The fans enter the stadium, their eyes wide with awe as they absorb the sensations around them. The baseball field spreads before them, the lush green grass holding memories of seasons passed. The air is heavy with the smells of hot dogs and popcorn. As the players warm up, cheers cascade in from everywhere, as if riding the white crests of waves breaking on the shoreline.
America's pastime has returned for another season.
But soon after the umpire yells "Play Ball!" the serene atmosphere becomes intense with the taunts of spectators. So much emphasis is put on one game that the batter thinks one swing (or lack thereof) will seal his fate for the rest of the season.
Six months, 50 home runs, and 120 RBIs later, his team wins the World Series. He signs a record-breaking multiyear contract with the franchise and is the league MVP. He can't believe his luck, considering what a no-name he was going into Spring Training.
But a few seasons later, this same player is becoming old news. His last two years have been mediocre at best, and he spends most of his time as a benchwarmer. The only thing keeping him around is lack of a decent trade deal.
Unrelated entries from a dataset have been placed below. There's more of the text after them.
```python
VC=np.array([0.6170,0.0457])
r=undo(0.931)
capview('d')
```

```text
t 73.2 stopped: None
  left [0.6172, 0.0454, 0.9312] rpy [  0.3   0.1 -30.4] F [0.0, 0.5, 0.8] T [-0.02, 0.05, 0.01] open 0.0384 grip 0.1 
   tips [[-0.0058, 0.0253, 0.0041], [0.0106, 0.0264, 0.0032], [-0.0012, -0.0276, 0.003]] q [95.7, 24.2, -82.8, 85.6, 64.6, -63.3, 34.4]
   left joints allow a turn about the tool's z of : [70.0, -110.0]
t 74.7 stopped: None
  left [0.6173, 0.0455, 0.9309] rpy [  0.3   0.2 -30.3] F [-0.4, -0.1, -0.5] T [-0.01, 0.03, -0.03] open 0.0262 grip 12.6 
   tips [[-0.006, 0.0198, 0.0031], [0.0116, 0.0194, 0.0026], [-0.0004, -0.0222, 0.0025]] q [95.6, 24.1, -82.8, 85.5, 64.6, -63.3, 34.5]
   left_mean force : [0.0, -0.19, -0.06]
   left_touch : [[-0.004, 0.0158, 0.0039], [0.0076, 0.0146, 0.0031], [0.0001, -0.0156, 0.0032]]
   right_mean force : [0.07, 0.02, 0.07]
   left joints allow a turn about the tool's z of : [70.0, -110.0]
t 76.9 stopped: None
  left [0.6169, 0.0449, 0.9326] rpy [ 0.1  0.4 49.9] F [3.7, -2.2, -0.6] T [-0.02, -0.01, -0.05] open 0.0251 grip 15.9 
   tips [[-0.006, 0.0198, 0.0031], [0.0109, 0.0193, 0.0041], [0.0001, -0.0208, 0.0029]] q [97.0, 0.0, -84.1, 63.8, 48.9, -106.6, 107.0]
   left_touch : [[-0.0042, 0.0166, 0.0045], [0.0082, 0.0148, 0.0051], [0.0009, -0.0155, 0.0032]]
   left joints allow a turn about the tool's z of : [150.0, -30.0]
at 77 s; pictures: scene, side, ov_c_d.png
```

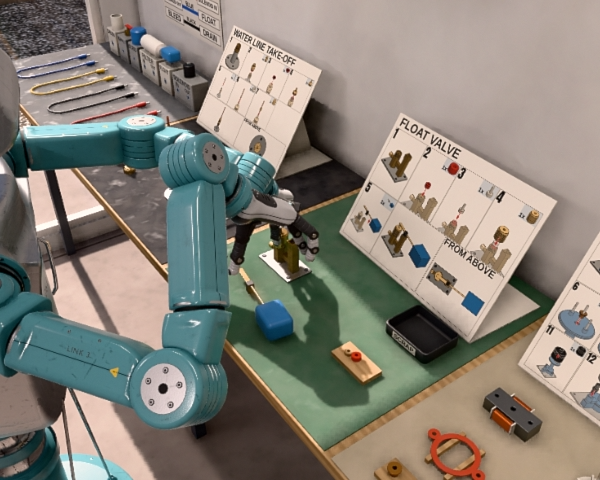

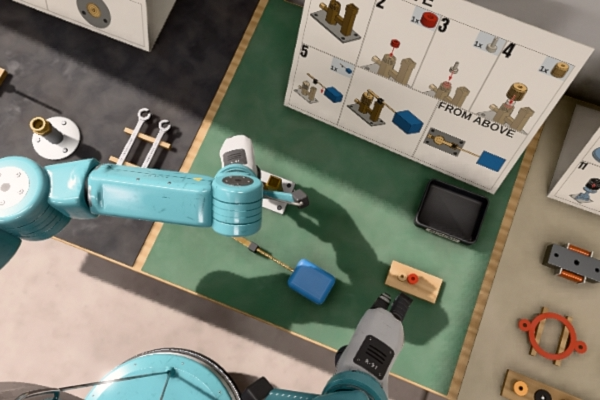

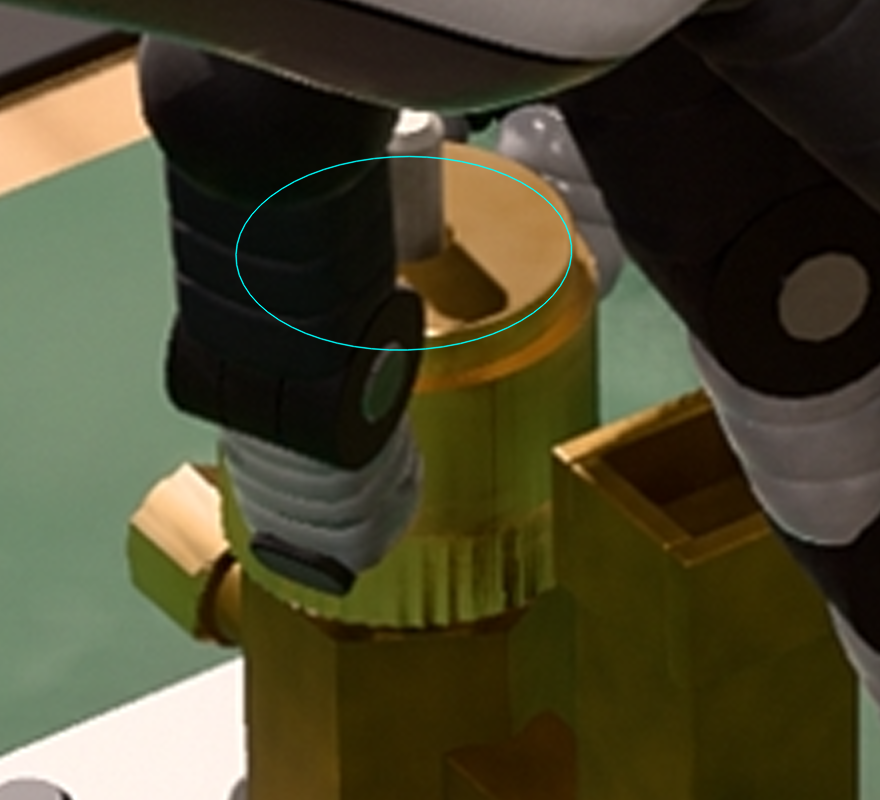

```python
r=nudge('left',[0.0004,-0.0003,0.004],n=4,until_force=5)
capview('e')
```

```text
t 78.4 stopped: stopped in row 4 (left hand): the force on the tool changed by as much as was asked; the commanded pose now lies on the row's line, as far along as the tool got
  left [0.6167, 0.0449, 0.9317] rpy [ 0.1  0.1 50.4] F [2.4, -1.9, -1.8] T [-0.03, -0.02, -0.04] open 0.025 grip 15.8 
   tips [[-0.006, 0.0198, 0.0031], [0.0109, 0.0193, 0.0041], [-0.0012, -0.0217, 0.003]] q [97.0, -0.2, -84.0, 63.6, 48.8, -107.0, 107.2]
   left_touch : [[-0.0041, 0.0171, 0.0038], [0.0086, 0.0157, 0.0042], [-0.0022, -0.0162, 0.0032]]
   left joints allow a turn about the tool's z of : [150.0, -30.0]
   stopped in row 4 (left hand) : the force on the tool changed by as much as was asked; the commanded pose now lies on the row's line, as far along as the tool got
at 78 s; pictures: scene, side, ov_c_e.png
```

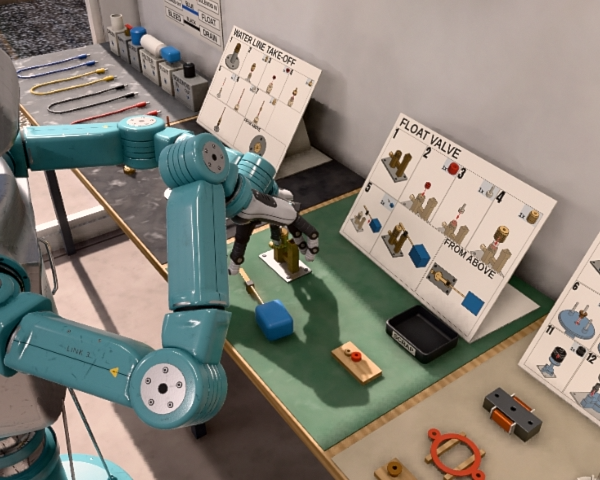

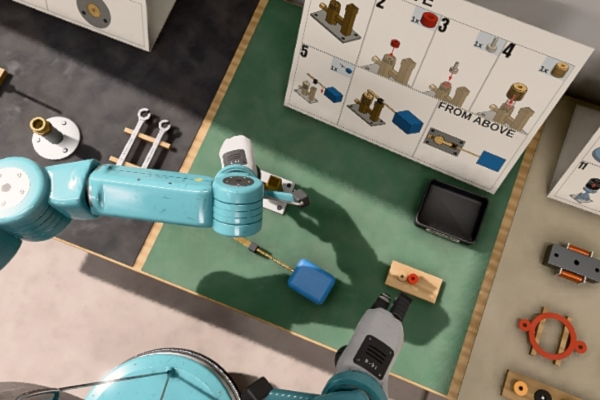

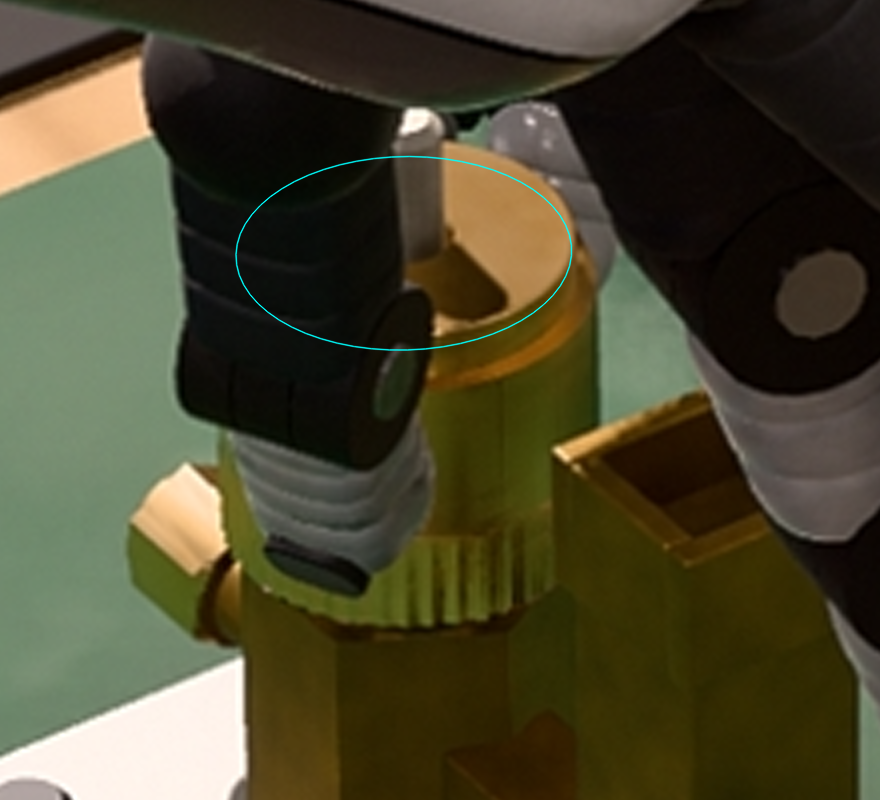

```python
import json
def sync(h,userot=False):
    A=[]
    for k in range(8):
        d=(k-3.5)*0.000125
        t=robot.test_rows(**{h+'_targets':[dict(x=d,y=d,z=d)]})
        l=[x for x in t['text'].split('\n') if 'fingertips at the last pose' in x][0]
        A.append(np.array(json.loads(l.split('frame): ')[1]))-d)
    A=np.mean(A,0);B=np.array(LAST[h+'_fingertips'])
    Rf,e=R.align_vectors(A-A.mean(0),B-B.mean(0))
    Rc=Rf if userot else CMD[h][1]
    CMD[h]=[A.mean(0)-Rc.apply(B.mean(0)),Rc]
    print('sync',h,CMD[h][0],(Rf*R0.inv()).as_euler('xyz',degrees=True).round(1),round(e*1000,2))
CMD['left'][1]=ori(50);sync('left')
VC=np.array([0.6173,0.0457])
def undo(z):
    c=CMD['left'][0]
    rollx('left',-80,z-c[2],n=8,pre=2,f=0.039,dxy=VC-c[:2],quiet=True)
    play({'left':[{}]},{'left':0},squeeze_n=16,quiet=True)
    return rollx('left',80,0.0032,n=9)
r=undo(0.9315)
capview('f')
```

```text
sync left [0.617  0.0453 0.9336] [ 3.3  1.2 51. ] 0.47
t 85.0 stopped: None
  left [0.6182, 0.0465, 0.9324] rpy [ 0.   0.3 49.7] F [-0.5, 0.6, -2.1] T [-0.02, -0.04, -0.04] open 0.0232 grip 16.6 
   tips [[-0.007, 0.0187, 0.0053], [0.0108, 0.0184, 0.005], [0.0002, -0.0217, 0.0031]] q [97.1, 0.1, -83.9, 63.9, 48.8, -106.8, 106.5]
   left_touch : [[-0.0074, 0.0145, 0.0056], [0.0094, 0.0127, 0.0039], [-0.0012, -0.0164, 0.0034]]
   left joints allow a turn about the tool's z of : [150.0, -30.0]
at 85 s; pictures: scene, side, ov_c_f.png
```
So one day, he returns to the clubhouse after making out and quickly observes his surroundings. Sure that he is alone, he pops a pill, injects himself, or applies a topical ointment. It seems to invigorate him; he proceeds to homer in two consecutive at-bats. And that is just the beginning of his re-emergence as an All-Star.
This story describes a figment of my imagination. But it may ring true for many professional baseball players. The downside of steroids seems to get lost in the potential for outdoing everyone, winning awards, and gaining publicity. And as long as money talks louder than a player's conscience, efforts to win a large contract also come before staying healthy.
Pete Rose was banned from baseball for gambling. A big fuss was made about George Brett and the Pine Tar Incident. And when it was revealed that Sammy Sosa's success may be due to a cork-filled bat (and not Flintstones vitamins, as he claimed for a long time), the uproar echoed throughout the MLB.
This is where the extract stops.